O contrato em questão foi firmado pelas associações que representam as comunidades envolvidas e uma empresa que desenvolve projetos e comercializa os créditos de carbono na região protegida, que fica na transição entre Amazônia e Cerrado. O teor do contrato ficou a cargo do escritório VRA Advogados (com sedes no Rio de Janeiro e em São Paulo), e a aplicação do legal design foi feita pela Bits, startup de legal design.
O projeto realizado recebeu até um prêmio: o Design for a Better World 2022, do Centro Brasil de Design. “Foi um projeto que se utilizou de recursos de design voltado à informação e da experiência do usuário [povos indígenas] para facilitar a compreensão e derrubar barreiras na comunicação. É o design indo ao encontro dos direitos humanos”, assinala o texto de divulgação da premiação.

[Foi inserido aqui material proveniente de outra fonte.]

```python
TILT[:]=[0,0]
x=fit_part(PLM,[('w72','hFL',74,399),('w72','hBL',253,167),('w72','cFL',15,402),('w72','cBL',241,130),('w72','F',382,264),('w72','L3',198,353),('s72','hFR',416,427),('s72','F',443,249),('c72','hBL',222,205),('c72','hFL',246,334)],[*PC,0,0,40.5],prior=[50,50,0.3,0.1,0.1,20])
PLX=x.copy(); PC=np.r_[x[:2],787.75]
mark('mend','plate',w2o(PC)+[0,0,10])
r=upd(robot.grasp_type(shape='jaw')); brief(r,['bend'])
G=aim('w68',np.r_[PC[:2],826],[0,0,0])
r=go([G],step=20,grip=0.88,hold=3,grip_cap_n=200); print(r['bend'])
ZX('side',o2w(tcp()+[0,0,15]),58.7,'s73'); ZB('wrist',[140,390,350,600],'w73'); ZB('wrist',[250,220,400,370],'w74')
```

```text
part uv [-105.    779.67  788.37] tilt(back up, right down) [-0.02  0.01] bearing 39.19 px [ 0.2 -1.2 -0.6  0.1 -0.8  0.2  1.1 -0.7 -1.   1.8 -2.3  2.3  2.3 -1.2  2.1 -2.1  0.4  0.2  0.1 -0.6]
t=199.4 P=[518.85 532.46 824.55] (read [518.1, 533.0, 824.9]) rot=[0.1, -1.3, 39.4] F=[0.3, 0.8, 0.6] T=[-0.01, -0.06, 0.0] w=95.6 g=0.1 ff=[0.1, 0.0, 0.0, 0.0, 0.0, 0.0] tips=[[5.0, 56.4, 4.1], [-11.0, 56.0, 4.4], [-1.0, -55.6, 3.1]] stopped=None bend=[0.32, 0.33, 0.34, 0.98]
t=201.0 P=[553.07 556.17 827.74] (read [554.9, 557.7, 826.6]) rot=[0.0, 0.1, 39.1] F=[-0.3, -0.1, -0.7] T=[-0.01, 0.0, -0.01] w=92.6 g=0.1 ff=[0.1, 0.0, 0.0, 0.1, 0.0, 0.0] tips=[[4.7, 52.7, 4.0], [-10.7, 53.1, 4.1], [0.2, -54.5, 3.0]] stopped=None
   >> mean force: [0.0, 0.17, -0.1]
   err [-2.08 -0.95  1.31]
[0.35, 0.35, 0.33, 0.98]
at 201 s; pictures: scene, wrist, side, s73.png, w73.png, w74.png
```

De acordo com Erik Nybo, cofundador e sócio da Bits, o projeto integrou esforços da startup e dos demais atores envolvidos na busca pelo cumprimento de um dos Objetivos do Desenvolvimento Sustentável (ODS), das Nações Unidas — o ODS 16, que trata da “paz, justiça e instituições eficazes”. “O legal design contribui para a acessibilidade jurídica, portanto para o Direito ao alcance e a serviço de todos”, ressalta o executivo.
Ele explica que a concepção do contrato envolveu um processo de imersão na cultura e no território da comunidade indígena atendida. Ainda, uma pesquisa sobre o próprio idioma. Tudo isso permitiu averiguar formas de comunicação entre os integrantes e elaborar texto e design que adotassem recursos linguísticos e visuais de fácil assimilação.

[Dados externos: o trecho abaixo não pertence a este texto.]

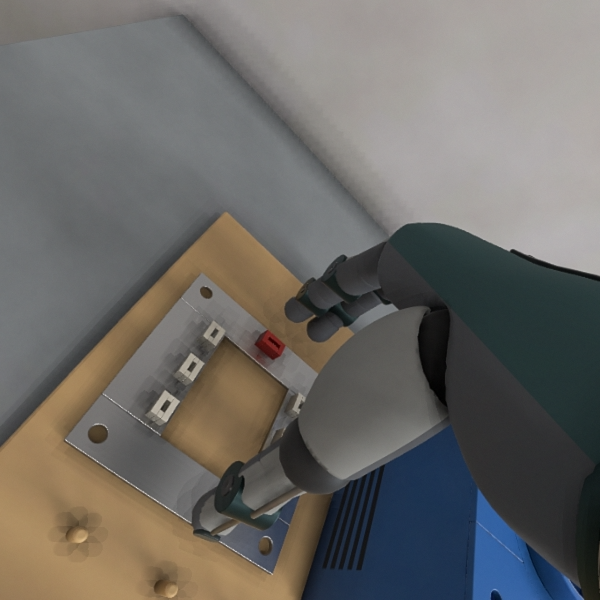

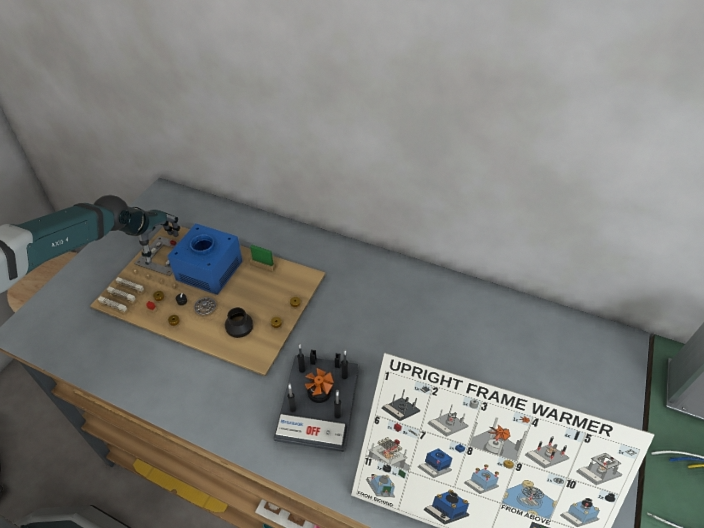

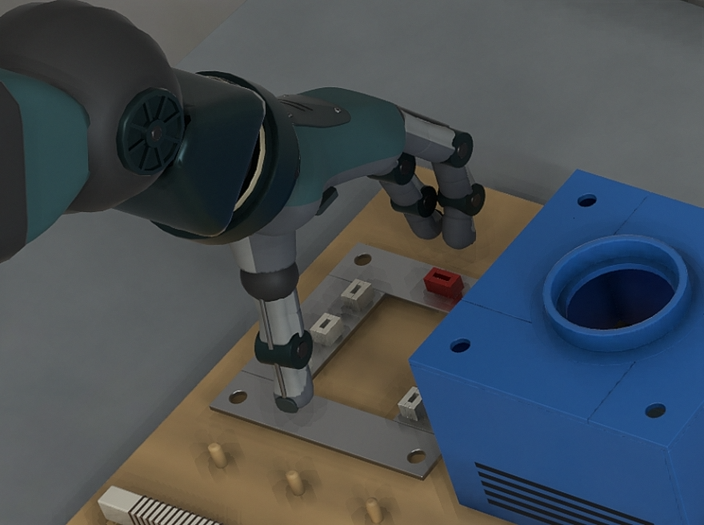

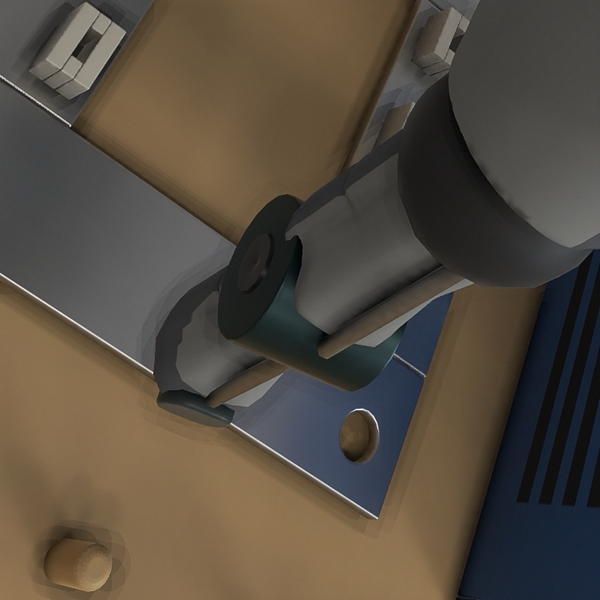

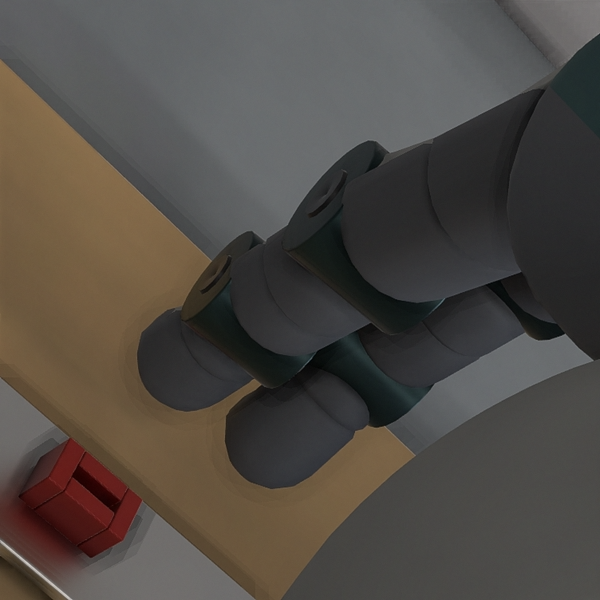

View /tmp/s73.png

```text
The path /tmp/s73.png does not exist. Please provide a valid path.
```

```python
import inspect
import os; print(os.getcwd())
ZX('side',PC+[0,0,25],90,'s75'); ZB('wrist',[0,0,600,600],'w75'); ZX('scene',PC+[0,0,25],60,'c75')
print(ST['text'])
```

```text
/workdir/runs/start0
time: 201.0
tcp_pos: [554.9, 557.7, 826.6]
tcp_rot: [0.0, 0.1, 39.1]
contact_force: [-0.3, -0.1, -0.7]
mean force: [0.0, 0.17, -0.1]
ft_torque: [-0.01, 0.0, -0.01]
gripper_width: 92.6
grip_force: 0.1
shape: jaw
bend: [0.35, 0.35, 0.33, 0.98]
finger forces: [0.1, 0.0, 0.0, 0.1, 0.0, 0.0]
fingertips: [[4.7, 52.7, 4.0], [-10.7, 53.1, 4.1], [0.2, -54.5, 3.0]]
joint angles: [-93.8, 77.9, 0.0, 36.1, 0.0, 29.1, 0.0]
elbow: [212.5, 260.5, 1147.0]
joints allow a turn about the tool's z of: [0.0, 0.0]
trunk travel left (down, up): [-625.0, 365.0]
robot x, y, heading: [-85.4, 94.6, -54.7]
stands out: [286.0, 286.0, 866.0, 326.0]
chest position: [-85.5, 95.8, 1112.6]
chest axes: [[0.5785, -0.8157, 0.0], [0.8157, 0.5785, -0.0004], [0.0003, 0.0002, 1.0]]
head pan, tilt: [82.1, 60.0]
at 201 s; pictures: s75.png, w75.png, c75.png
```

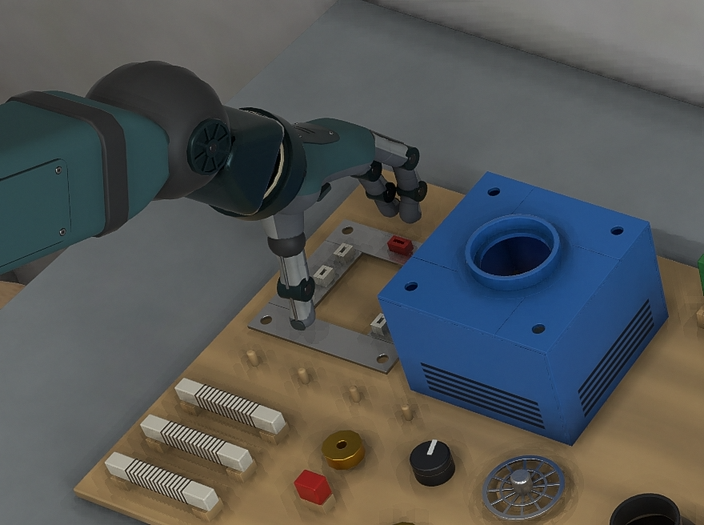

“Ícones e fluxogramas iam sendo definidos, e analisamos como os integrantes da comunidade interpretavam o design proposto, até encontrarmos o modelo ideal”, afirma Nybo. Ele acrescenta que tiveram, ainda, cuidados com o texto para que as terminologias empregadas, além de compreensíveis, não caíssem em clichês, estereótipos ou no uso de palavras e expressões hoje inadequadas do ponto de vista ético e social.
A imersão na comunidade, por sinal, é destacada por uma representante do território, a indígena Narubia Werreria. “Foi o ideal. Tivemos um contrato que atende à diversidade dos povos originários. Aliás, [a adoção do legal design] respeita essa complexidade, de culturas indígenas, quilombolas, ribeirinhas, extrativistas”, observa. “Foi um documento que gerou empatia [da comunidade]”, atestou a organização do prêmio oferecido pelo Centro Brasil de Design.(Assessoria)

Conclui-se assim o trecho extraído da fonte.